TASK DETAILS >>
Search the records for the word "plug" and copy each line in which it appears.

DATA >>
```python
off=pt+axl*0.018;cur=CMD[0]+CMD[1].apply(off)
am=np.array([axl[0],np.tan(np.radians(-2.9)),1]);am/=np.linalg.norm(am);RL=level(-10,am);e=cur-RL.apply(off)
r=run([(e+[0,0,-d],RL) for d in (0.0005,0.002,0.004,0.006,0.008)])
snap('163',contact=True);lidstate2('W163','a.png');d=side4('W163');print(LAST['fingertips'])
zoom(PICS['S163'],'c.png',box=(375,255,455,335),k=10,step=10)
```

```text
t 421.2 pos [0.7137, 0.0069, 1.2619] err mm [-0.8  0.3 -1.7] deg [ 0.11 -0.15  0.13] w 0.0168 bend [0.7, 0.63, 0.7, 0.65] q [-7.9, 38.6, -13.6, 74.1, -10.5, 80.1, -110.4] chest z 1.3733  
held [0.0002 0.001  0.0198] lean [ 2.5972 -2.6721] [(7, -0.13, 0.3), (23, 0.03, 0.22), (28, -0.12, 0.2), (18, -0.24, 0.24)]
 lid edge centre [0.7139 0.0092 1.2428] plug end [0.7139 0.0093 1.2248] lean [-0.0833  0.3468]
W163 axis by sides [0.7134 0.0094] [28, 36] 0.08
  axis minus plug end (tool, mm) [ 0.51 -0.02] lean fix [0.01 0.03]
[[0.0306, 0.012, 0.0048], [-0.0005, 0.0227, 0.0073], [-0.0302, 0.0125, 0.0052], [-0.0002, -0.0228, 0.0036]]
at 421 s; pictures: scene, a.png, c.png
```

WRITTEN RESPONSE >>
 lid edge centre [0.7139 0.0092 1.2428] plug end [0.7139 0.0093 1.2248] lean [-0.0833  0.3468]
  axis minus plug end (tool, mm) [ 0.51 -0.02] lean fix [0.01 0.03]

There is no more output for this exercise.